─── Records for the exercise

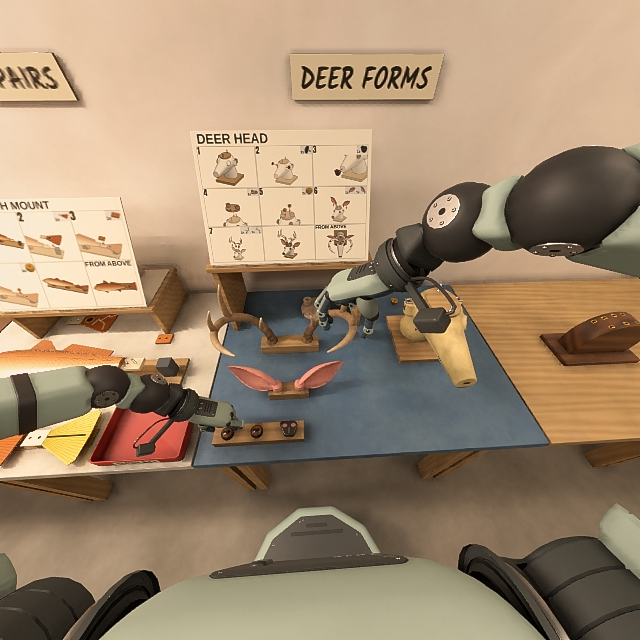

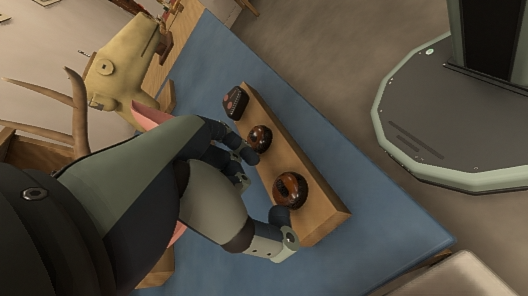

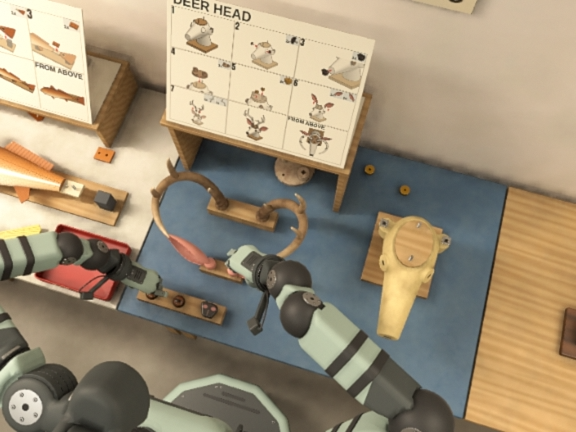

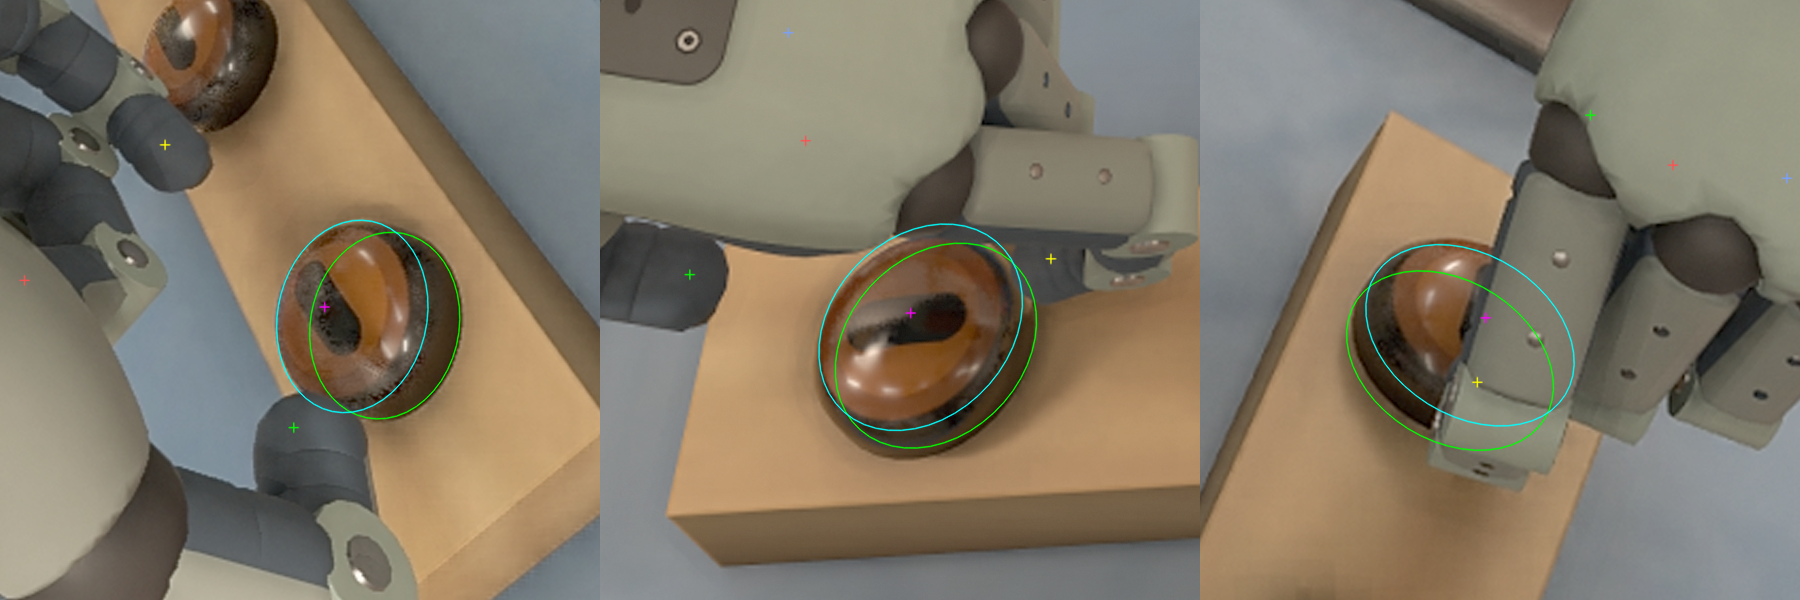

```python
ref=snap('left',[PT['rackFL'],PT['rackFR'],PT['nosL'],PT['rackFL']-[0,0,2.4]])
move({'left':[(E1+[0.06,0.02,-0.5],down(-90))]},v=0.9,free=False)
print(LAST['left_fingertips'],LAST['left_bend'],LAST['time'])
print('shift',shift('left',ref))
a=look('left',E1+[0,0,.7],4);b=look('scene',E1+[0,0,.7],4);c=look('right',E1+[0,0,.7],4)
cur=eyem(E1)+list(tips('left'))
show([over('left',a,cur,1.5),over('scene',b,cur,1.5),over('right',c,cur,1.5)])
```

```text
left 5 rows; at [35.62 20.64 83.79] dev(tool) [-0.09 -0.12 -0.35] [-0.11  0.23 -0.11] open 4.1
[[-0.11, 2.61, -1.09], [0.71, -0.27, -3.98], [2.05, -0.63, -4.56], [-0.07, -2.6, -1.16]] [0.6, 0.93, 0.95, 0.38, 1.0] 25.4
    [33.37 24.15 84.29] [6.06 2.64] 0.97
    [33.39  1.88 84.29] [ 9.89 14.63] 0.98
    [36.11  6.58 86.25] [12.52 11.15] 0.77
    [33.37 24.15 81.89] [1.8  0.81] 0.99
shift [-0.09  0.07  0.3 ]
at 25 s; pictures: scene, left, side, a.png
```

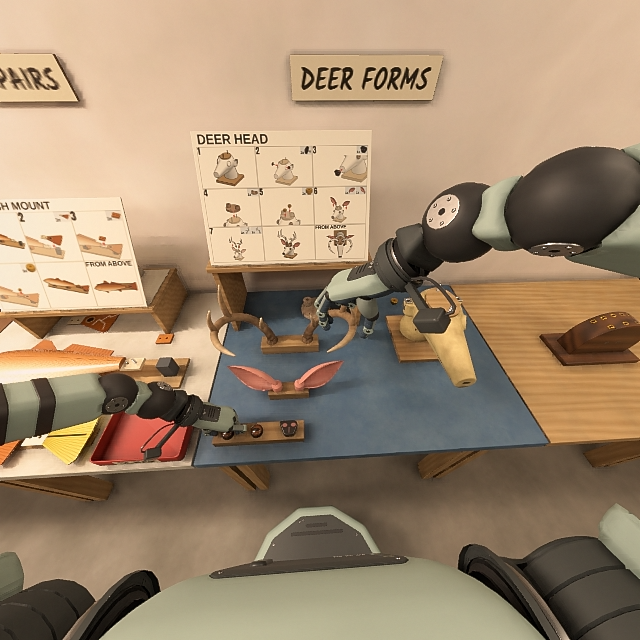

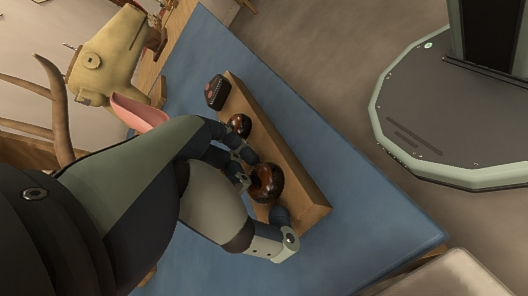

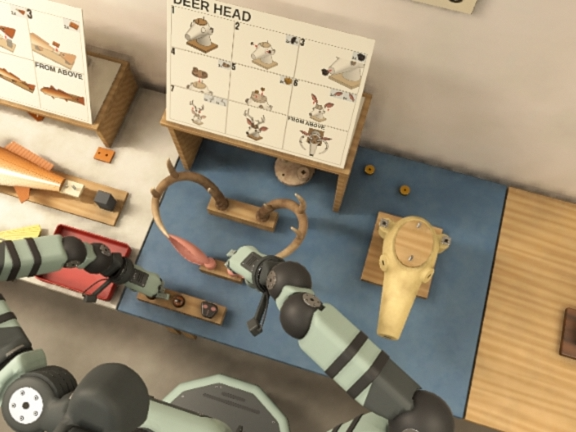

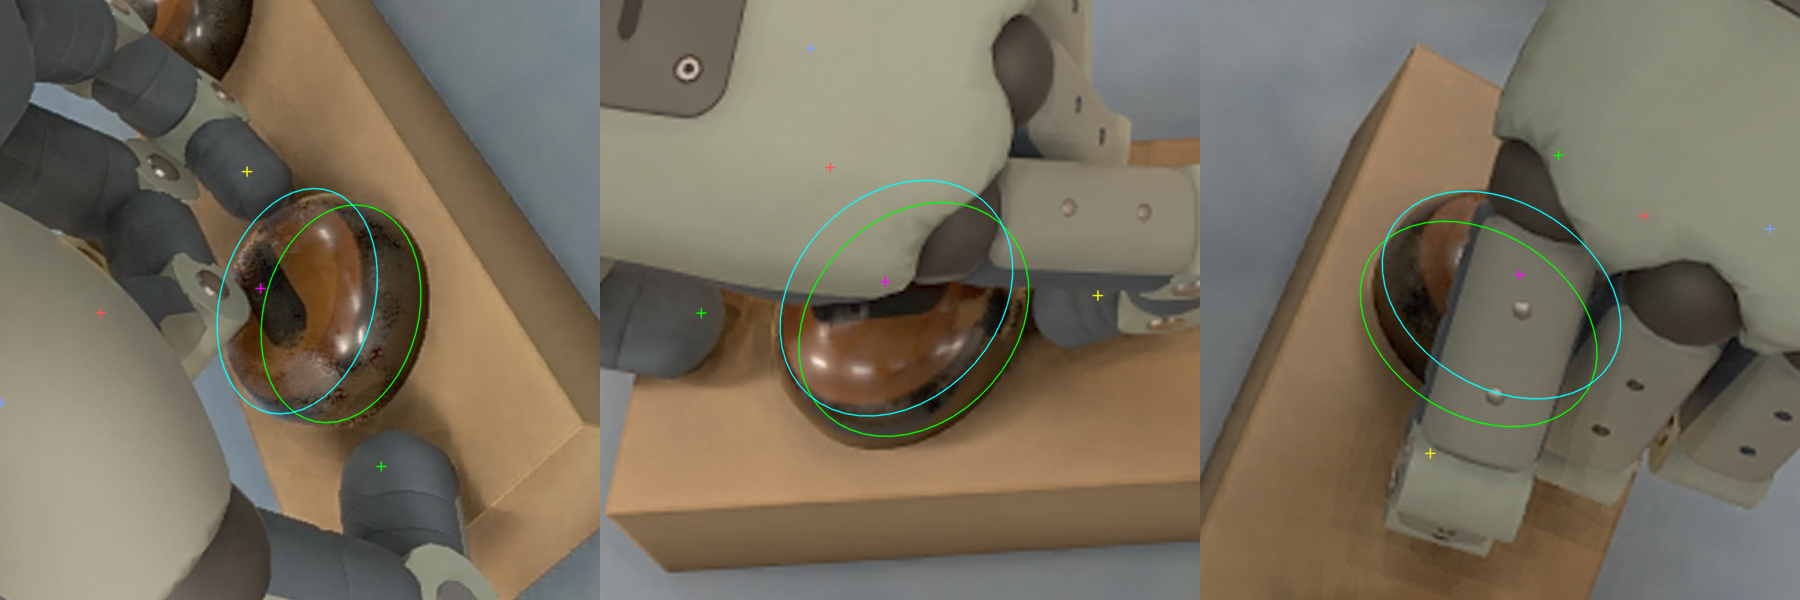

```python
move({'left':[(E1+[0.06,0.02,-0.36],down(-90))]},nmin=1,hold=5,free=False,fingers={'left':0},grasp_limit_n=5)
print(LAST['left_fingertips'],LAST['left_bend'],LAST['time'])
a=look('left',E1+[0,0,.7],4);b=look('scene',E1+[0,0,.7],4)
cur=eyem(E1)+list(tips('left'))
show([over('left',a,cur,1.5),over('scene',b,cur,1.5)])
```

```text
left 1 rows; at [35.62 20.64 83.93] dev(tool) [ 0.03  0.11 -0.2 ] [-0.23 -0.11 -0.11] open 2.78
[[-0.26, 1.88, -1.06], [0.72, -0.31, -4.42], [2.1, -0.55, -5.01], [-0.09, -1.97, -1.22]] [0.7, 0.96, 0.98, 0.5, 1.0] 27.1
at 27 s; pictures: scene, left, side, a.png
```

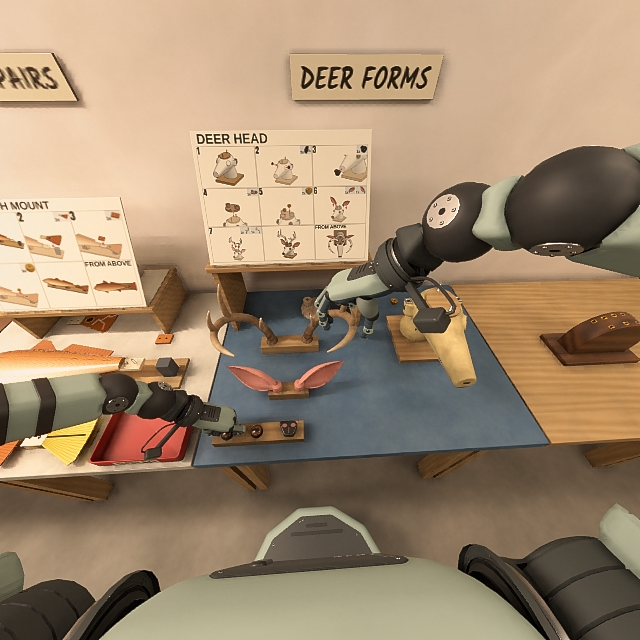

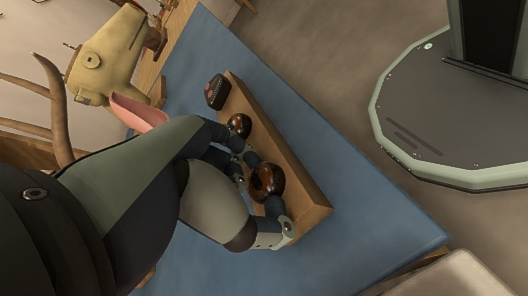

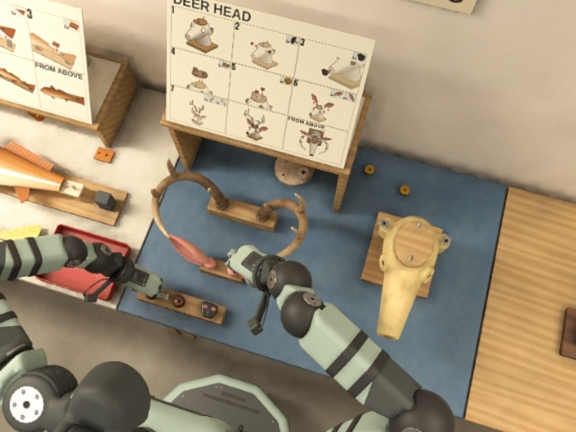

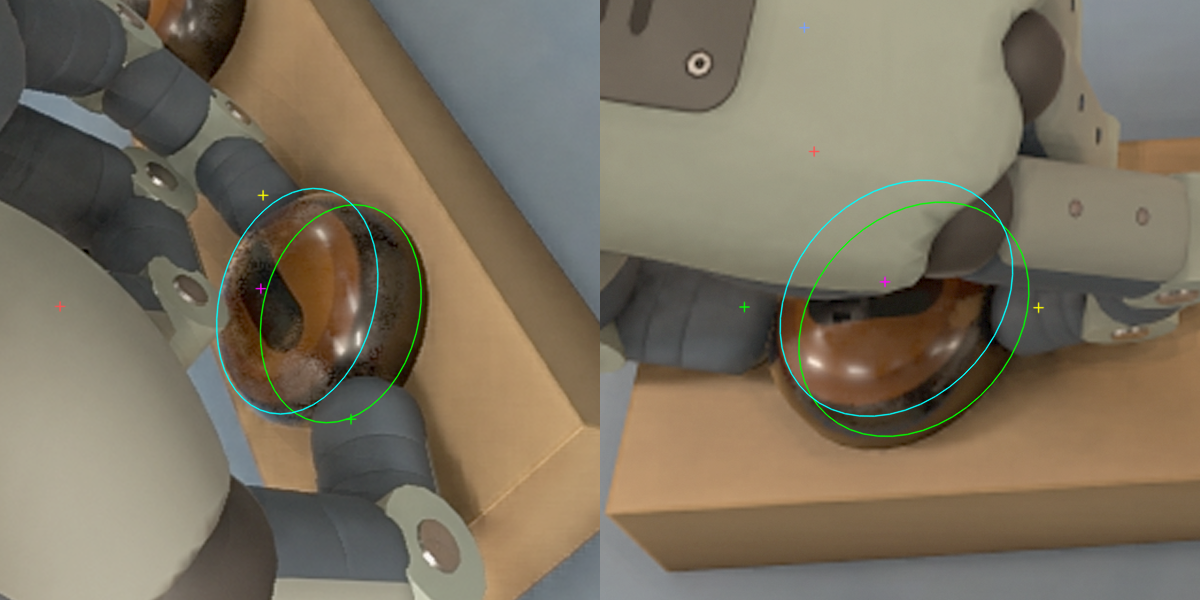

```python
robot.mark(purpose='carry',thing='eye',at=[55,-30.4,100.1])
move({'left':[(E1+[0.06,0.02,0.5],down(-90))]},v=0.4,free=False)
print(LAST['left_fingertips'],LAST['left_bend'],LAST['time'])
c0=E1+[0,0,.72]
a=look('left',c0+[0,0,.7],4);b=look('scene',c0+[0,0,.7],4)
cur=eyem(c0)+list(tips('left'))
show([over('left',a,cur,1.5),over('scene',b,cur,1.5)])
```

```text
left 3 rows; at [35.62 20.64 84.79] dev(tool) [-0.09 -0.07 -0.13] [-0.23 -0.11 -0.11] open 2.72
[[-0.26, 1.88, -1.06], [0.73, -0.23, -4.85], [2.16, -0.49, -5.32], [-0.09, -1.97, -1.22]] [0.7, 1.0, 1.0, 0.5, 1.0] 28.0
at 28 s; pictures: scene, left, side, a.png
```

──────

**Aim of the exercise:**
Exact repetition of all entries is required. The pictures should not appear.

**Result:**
```python
ref=snap('left',[PT['rackFL'],PT['rackFR'],PT['nosL'],PT['rackFL']-[0,0,2.4]])
move({'left':[(E1+[0.06,0.02,-0.5],down(-90))]},v=0.9,free=False)
print(LAST['left_fingertips'],LAST['left_bend'],LAST['time'])
print('shift',shift('left',ref))
a=look('left',E1+[0,0,.7],4);b=look('scene',E1+[0,0,.7],4);c=look('right',E1+[0,0,.7],4)
cur=eyem(E1)+list(tips('left'))
show([over('left',a,cur,1.5),over('scene',b,cur,1.5),over('right',c,cur,1.5)])
```

```text
left 5 rows; at [35.62 20.64 83.79] dev(tool) [-0.09 -0.12 -0.35] [-0.11  0.23 -0.11] open 4.1
[[-0.11, 2.61, -1.09], [0.71, -0.27, -3.98], [2.05, -0.63, -4.56], [-0.07, -2.6, -1.16]] [0.6, 0.93, 0.95, 0.38, 1.0] 25.4
    [33.37 24.15 84.29] [6.06 2.64] 0.97
    [33.39  1.88 84.29] [ 9.89 14.63] 0.98
    [36.11  6.58 86.25] [12.52 11.15] 0.77
    [33.37 24.15 81.89] [1.8  0.81] 0.99
shift [-0.09  0.07  0.3 ]
at 25 s; pictures: scene, left, side, a.png
```





```python
move({'left':[(E1+[0.06,0.02,-0.36],down(-90))]},nmin=1,hold=5,free=False,fingers={'left':0},grasp_limit_n=5)
print(LAST['left_fingertips'],LAST['left_bend'],LAST['time'])
a=look('left',E1+[0,0,.7],4);b=look('scene',E1+[0,0,.7],4)
cur=eyem(E1)+list(tips('left'))
show([over('left',a,cur,1.5),over('scene',b,cur,1.5)])
```

```text
left 1 rows; at [35.62 20.64 83.93] dev(tool) [ 0.03  0.11 -0.2 ] [-0.23 -0.11 -0.11] open 2.78
[[-0.26, 1.88, -1.06], [0.72, -0.31, -4.42], [2.1, -0.55, -5.01], [-0.09, -1.97, -1.22]] [0.7, 0.96, 0.98, 0.5, 1.0] 27.1
at 27 s; pictures: scene, left, side, a.png
```





```python
robot.mark(purpose='carry',thing='eye',at=[55,-30.4,100.1])
move({'left':[(E1+[0.06,0.02,0.5],down(-90))]},v=0.4,free=False)
print(LAST['left_fingertips'],LAST['left_bend'],LAST['time'])
c0=E1+[0,0,.72]
a=look('left',c0+[0,0,.7],4);b=look('scene',c0+[0,0,.7],4)
cur=eyem(c0)+list(tips('left'))
show([over('left',a,cur,1.5),over('scene',b,cur,1.5)])
```

```text
left 3 rows; at [35.62 20.64 84.79] dev(tool) [-0.09 -0.07 -0.13] [-0.23 -0.11 -0.11] open 2.72
[[-0.26, 1.88, -1.06], [0.73, -0.23, -4.85], [2.16, -0.49, -5.32], [-0.09, -1.97, -1.22]] [0.7, 1.0, 1.0, 0.5, 1.0] 28.0
at 28 s; pictures: scene, left, side, a.png
```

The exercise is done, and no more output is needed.